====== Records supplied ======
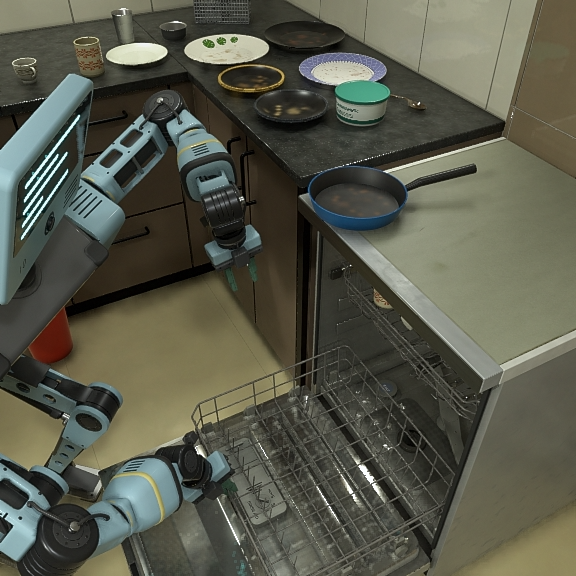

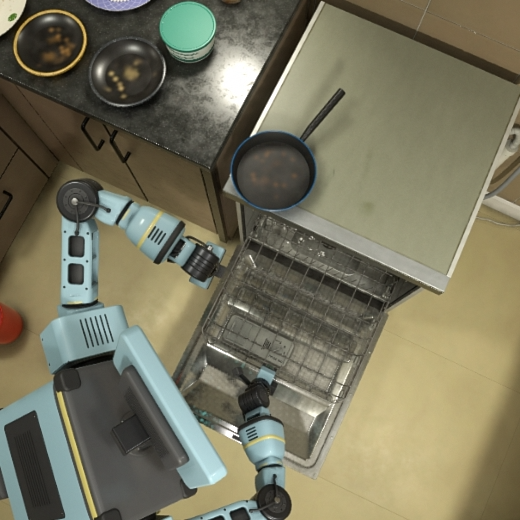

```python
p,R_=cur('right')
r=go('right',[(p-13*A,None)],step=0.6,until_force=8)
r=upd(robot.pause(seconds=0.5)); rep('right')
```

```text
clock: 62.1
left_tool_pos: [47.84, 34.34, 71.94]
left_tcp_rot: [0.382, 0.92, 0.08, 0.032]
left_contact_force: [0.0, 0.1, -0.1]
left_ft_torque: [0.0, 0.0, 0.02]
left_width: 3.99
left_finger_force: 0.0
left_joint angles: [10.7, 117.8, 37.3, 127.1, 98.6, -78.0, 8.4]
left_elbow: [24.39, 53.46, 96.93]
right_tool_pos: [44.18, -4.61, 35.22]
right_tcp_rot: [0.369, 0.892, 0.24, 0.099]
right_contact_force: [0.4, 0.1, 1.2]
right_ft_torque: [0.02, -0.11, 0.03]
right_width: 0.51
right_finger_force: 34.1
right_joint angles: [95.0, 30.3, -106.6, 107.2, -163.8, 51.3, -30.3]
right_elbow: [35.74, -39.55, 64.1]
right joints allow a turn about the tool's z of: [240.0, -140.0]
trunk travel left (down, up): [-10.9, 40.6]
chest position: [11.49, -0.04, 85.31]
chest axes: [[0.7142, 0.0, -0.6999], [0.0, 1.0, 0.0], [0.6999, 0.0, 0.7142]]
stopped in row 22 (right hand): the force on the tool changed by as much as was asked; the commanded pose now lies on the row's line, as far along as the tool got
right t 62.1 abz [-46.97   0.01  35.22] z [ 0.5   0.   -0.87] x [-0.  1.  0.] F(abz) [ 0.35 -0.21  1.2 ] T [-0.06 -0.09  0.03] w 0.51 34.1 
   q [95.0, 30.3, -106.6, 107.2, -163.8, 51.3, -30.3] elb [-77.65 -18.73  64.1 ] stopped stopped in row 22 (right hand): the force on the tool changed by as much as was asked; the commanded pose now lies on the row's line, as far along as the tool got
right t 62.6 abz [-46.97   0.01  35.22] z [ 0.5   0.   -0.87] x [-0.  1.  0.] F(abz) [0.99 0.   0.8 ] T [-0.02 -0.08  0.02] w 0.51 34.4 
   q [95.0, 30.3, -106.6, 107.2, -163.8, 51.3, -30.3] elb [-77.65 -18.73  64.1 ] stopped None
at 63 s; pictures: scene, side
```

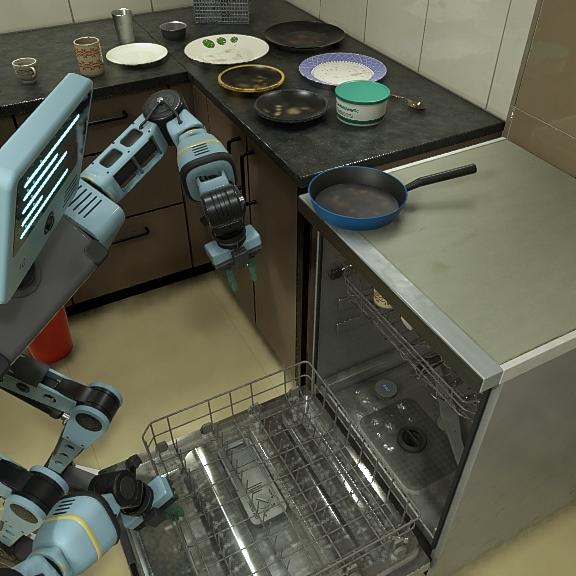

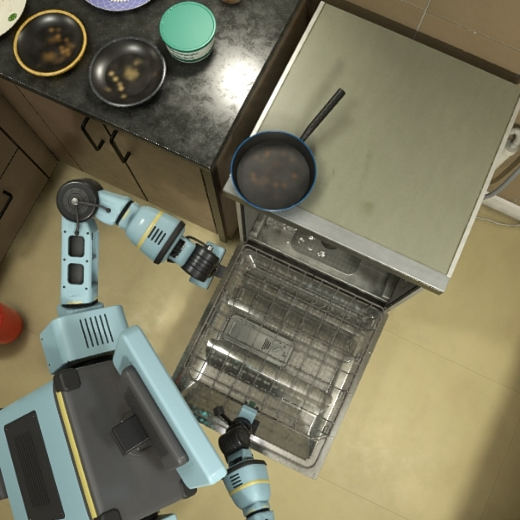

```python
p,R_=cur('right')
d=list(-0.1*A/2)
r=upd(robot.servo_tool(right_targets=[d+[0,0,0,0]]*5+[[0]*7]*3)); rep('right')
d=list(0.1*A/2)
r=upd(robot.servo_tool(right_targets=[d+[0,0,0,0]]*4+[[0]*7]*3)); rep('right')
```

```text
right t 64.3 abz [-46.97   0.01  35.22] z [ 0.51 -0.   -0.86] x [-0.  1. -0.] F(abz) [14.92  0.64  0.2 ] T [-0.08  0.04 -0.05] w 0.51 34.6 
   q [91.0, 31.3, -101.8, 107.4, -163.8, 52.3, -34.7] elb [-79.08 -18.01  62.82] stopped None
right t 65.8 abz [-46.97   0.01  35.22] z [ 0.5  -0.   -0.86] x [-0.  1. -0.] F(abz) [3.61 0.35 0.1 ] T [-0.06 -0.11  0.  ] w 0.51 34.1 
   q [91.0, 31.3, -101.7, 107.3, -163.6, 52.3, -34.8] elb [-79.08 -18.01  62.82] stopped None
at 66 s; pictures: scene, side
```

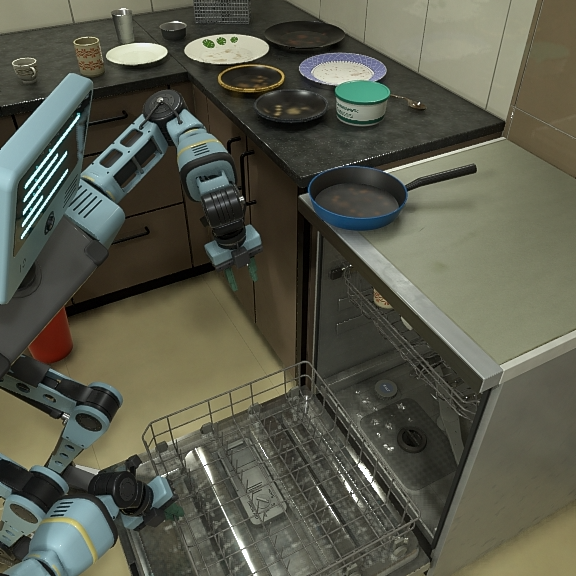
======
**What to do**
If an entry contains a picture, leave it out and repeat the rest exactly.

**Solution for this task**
```python
p,R_=cur('right')
r=go('right',[(p-13*A,None)],step=0.6,until_force=8)
r=upd(robot.pause(seconds=0.5)); rep('right')
```

```text
clock: 62.1
left_tool_pos: [47.84, 34.34, 71.94]
left_tcp_rot: [0.382, 0.92, 0.08, 0.032]
left_contact_force: [0.0, 0.1, -0.1]
left_ft_torque: [0.0, 0.0, 0.02]
left_width: 3.99
left_finger_force: 0.0
left_joint angles: [10.7, 117.8, 37.3, 127.1, 98.6, -78.0, 8.4]
left_elbow: [24.39, 53.46, 96.93]
right_tool_pos: [44.18, -4.61, 35.22]
right_tcp_rot: [0.369, 0.892, 0.24, 0.099]
right_contact_force: [0.4, 0.1, 1.2]
right_ft_torque: [0.02, -0.11, 0.03]
right_width: 0.51
right_finger_force: 34.1
right_joint angles: [95.0, 30.3, -106.6, 107.2, -163.8, 51.3, -30.3]
right_elbow: [35.74, -39.55, 64.1]
right joints allow a turn about the tool's z of: [240.0, -140.0]
trunk travel left (down, up): [-10.9, 40.6]
chest position: [11.49, -0.04, 85.31]
chest axes: [[0.7142, 0.0, -0.6999], [0.0, 1.0, 0.0], [0.6999, 0.0, 0.7142]]
stopped in row 22 (right hand): the force on the tool changed by as much as was asked; the commanded pose now lies on the row's line, as far along as the tool got
right t 62.1 abz [-46.97   0.01  35.22] z [ 0.5   0.   -0.87] x [-0.  1.  0.] F(abz) [ 0.35 -0.21  1.2 ] T [-0.06 -0.09  0.03] w 0.51 34.1 
   q [95.0, 30.3, -106.6, 107.2, -163.8, 51.3, -30.3] elb [-77.65 -18.73  64.1 ] stopped stopped in row 22 (right hand): the force on the tool changed by as much as was asked; the commanded pose now lies on the row's line, as far along as the tool got
right t 62.6 abz [-46.97   0.01  35.22] z [ 0.5   0.   -0.87] x [-0.  1.  0.] F(abz) [0.99 0.   0.8 ] T [-0.02 -0.08  0.02] w 0.51 34.4 
   q [95.0, 30.3, -106.6, 107.2, -163.8, 51.3, -30.3] elb [-77.65 -18.73  64.1 ] stopped None
at 63 s; pictures: scene, side
```



```python
p,R_=cur('right')
d=list(-0.1*A/2)
r=upd(robot.servo_tool(right_targets=[d+[0,0,0,0]]*5+[[0]*7]*3)); rep('right')
d=list(0.1*A/2)
r=upd(robot.servo_tool(right_targets=[d+[0,0,0,0]]*4+[[0]*7]*3)); rep('right')
```

```text
right t 64.3 abz [-46.97   0.01  35.22] z [ 0.51 -0.   -0.86] x [-0.  1. -0.] F(abz) [14.92  0.64  0.2 ] T [-0.08  0.04 -0.05] w 0.51 34.6 
   q [91.0, 31.3, -101.8, 107.4, -163.8, 52.3, -34.7] elb [-79.08 -18.01  62.82] stopped None
right t 65.8 abz [-46.97   0.01  35.22] z [ 0.5  -0.   -0.86] x [-0.  1. -0.] F(abz) [3.61 0.35 0.1 ] T [-0.06 -0.11  0.  ] w 0.51 34.1 
   q [91.0, 31.3, -101.7, 107.3, -163.6, 52.3, -34.8] elb [-79.08 -18.01  62.82] stopped None
at 66 s; pictures: scene, side
```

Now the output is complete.